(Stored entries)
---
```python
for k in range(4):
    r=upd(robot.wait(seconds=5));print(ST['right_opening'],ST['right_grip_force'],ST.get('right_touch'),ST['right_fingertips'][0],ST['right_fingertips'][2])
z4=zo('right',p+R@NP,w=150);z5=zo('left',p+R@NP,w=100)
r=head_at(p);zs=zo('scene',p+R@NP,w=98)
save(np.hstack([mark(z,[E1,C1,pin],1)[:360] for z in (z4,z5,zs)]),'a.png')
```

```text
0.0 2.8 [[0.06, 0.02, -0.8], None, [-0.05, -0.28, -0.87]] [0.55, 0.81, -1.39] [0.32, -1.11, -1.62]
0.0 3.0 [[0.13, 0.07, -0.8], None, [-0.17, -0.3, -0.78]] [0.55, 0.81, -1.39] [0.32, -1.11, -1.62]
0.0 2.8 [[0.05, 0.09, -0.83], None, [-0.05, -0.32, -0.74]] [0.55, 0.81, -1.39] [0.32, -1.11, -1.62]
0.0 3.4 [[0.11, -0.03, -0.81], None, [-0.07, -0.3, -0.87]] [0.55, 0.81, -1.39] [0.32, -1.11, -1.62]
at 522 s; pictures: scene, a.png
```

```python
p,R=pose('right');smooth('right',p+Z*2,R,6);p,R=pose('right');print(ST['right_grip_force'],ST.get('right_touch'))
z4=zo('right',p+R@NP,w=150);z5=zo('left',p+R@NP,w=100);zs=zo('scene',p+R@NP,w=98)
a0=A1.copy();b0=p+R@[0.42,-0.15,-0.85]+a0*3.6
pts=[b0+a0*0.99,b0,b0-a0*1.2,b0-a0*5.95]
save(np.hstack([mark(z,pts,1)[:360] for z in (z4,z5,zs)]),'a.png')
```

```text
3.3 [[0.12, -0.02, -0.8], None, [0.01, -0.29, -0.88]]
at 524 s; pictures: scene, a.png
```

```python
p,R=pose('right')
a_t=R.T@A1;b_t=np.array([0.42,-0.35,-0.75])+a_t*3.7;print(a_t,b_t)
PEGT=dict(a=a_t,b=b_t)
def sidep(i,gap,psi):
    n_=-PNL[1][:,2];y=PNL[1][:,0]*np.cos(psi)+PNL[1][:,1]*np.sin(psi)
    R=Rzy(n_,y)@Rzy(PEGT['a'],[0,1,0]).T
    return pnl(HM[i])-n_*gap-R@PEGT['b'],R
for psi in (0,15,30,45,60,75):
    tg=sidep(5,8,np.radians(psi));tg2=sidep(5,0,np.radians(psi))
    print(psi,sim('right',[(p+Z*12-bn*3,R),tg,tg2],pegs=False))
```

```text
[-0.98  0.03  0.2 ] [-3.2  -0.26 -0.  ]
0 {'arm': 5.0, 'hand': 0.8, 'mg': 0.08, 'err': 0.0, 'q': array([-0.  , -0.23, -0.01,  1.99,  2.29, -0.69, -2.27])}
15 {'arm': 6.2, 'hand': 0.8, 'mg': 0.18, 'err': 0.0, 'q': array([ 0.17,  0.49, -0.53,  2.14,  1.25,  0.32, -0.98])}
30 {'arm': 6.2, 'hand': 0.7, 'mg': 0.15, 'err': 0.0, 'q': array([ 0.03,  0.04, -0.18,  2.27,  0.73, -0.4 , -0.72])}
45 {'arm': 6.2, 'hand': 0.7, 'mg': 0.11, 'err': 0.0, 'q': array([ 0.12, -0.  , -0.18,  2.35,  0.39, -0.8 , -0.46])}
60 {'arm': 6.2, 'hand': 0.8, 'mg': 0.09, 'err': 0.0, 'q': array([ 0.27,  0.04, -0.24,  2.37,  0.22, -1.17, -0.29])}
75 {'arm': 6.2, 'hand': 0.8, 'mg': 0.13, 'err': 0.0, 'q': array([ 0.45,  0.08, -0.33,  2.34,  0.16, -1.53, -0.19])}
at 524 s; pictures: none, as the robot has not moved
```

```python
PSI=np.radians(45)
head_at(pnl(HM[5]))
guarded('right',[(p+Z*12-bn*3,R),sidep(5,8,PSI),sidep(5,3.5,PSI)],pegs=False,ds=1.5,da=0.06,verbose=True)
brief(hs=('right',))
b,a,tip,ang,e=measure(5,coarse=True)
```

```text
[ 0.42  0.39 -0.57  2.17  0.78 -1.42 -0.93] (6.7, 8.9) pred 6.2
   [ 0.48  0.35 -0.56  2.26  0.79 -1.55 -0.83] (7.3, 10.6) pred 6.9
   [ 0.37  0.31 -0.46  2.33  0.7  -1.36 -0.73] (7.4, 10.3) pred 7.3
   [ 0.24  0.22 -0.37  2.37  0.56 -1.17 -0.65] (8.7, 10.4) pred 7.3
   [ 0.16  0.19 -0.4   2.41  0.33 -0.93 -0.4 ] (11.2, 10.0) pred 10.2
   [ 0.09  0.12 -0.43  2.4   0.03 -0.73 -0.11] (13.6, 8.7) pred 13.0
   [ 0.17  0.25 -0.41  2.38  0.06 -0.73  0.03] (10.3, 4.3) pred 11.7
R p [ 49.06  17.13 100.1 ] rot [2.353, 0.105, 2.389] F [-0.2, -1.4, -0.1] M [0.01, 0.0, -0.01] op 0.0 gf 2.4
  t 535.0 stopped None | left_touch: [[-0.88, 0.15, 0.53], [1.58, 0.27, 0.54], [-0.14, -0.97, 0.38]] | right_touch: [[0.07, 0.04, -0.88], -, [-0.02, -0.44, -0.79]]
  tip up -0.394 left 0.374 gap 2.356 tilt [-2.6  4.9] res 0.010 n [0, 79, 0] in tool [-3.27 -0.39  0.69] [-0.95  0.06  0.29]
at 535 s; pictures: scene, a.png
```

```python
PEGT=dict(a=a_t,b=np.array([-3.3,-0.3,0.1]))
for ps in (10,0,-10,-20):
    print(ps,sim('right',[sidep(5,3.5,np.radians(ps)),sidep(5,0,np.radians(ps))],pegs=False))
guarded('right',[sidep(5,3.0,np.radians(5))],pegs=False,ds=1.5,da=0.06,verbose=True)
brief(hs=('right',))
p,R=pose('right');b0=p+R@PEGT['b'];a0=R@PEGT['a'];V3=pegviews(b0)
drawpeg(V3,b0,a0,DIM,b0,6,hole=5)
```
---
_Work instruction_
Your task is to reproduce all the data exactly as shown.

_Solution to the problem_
```python
for k in range(4):
    r=upd(robot.wait(seconds=5));print(ST['right_opening'],ST['right_grip_force'],ST.get('right_touch'),ST['right_fingertips'][0],ST['right_fingertips'][2])
z4=zo('right',p+R@NP,w=150);z5=zo('left',p+R@NP,w=100)
r=head_at(p);zs=zo('scene',p+R@NP,w=98)
save(np.hstack([mark(z,[E1,C1,pin],1)[:360] for z in (z4,z5,zs)]),'a.png')
```

```text
0.0 2.8 [[0.06, 0.02, -0.8], None, [-0.05, -0.28, -0.87]] [0.55, 0.81, -1.39] [0.32, -1.11, -1.62]
0.0 3.0 [[0.13, 0.07, -0.8], None, [-0.17, -0.3, -0.78]] [0.55, 0.81, -1.39] [0.32, -1.11, -1.62]
0.0 2.8 [[0.05, 0.09, -0.83], None, [-0.05, -0.32, -0.74]] [0.55, 0.81, -1.39] [0.32, -1.11, -1.62]
0.0 3.4 [[0.11, -0.03, -0.81], None, [-0.07, -0.3, -0.87]] [0.55, 0.81, -1.39] [0.32, -1.11, -1.62]
at 522 s; pictures: scene, a.png
```

```python
p,R=pose('right');smooth('right',p+Z*2,R,6);p,R=pose('right');print(ST['right_grip_force'],ST.get('right_touch'))
z4=zo('right',p+R@NP,w=150);z5=zo('left',p+R@NP,w=100);zs=zo('scene',p+R@NP,w=98)
a0=A1.copy();b0=p+R@[0.42,-0.15,-0.85]+a0*3.6
pts=[b0+a0*0.99,b0,b0-a0*1.2,b0-a0*5.95]
save(np.hstack([mark(z,pts,1)[:360] for z in (z4,z5,zs)]),'a.png')
```

```text
3.3 [[0.12, -0.02, -0.8], None, [0.01, -0.29, -0.88]]
at 524 s; pictures: scene, a.png
```

```python
p,R=pose('right')
a_t=R.T@A1;b_t=np.array([0.42,-0.35,-0.75])+a_t*3.7;print(a_t,b_t)
PEGT=dict(a=a_t,b=b_t)
def sidep(i,gap,psi):
    n_=-PNL[1][:,2];y=PNL[1][:,0]*np.cos(psi)+PNL[1][:,1]*np.sin(psi)
    R=Rzy(n_,y)@Rzy(PEGT['a'],[0,1,0]).T
    return pnl(HM[i])-n_*gap-R@PEGT['b'],R
for psi in (0,15,30,45,60,75):
    tg=sidep(5,8,np.radians(psi));tg2=sidep(5,0,np.radians(psi))
    print(psi,sim('right',[(p+Z*12-bn*3,R),tg,tg2],pegs=False))
```

```text
[-0.98  0.03  0.2 ] [-3.2  -0.26 -0.  ]
0 {'arm': 5.0, 'hand': 0.8, 'mg': 0.08, 'err': 0.0, 'q': array([-0.  , -0.23, -0.01,  1.99,  2.29, -0.69, -2.27])}
15 {'arm': 6.2, 'hand': 0.8, 'mg': 0.18, 'err': 0.0, 'q': array([ 0.17,  0.49, -0.53,  2.14,  1.25,  0.32, -0.98])}
30 {'arm': 6.2, 'hand': 0.7, 'mg': 0.15, 'err': 0.0, 'q': array([ 0.03,  0.04, -0.18,  2.27,  0.73, -0.4 , -0.72])}
45 {'arm': 6.2, 'hand': 0.7, 'mg': 0.11, 'err': 0.0, 'q': array([ 0.12, -0.  , -0.18,  2.35,  0.39, -0.8 , -0.46])}
60 {'arm': 6.2, 'hand': 0.8, 'mg': 0.09, 'err': 0.0, 'q': array([ 0.27,  0.04, -0.24,  2.37,  0.22, -1.17, -0.29])}
75 {'arm': 6.2, 'hand': 0.8, 'mg': 0.13, 'err': 0.0, 'q': array([ 0.45,  0.08, -0.33,  2.34,  0.16, -1.53, -0.19])}
at 524 s; pictures: none, as the robot has not moved
```

```python
PSI=np.radians(45)
head_at(pnl(HM[5]))
guarded('right',[(p+Z*12-bn*3,R),sidep(5,8,PSI),sidep(5,3.5,PSI)],pegs=False,ds=1.5,da=0.06,verbose=True)
brief(hs=('right',))
b,a,tip,ang,e=measure(5,coarse=True)
```

```text
[ 0.42  0.39 -0.57  2.17  0.78 -1.42 -0.93] (6.7, 8.9) pred 6.2
   [ 0.48  0.35 -0.56  2.26  0.79 -1.55 -0.83] (7.3, 10.6) pred 6.9
   [ 0.37  0.31 -0.46  2.33  0.7  -1.36 -0.73] (7.4, 10.3) pred 7.3
   [ 0.24  0.22 -0.37  2.37  0.56 -1.17 -0.65] (8.7, 10.4) pred 7.3
   [ 0.16  0.19 -0.4   2.41  0.33 -0.93 -0.4 ] (11.2, 10.0) pred 10.2
   [ 0.09  0.12 -0.43  2.4   0.03 -0.73 -0.11] (13.6, 8.7) pred 13.0
   [ 0.17  0.25 -0.41  2.38  0.06 -0.73  0.03] (10.3, 4.3) pred 11.7
R p [ 49.06  17.13 100.1 ] rot [2.353, 0.105, 2.389] F [-0.2, -1.4, -0.1] M [0.01, 0.0, -0.01] op 0.0 gf 2.4
  t 535.0 stopped None | left_touch: [[-0.88, 0.15, 0.53], [1.58, 0.27, 0.54], [-0.14, -0.97, 0.38]] | right_touch: [[0.07, 0.04, -0.88], -, [-0.02, -0.44, -0.79]]
  tip up -0.394 left 0.374 gap 2.356 tilt [-2.6  4.9] res 0.010 n [0, 79, 0] in tool [-3.27 -0.39  0.69] [-0.95  0.06  0.29]
at 535 s; pictures: scene, a.png
```

```python
PEGT=dict(a=a_t,b=np.array([-3.3,-0.3,0.1]))
for ps in (10,0,-10,-20):
    print(ps,sim('right',[sidep(5,3.5,np.radians(ps)),sidep(5,0,np.radians(ps))],pegs=False))
guarded('right',[sidep(5,3.0,np.radians(5))],pegs=False,ds=1.5,da=0.06,verbose=True)
brief(hs=('right',))
p,R=pose('right');b0=p+R@PEGT['b'];a0=R@PEGT['a'];V3=pegviews(b0)
drawpeg(V3,b0,a0,DIM,b0,6,hole=5)
```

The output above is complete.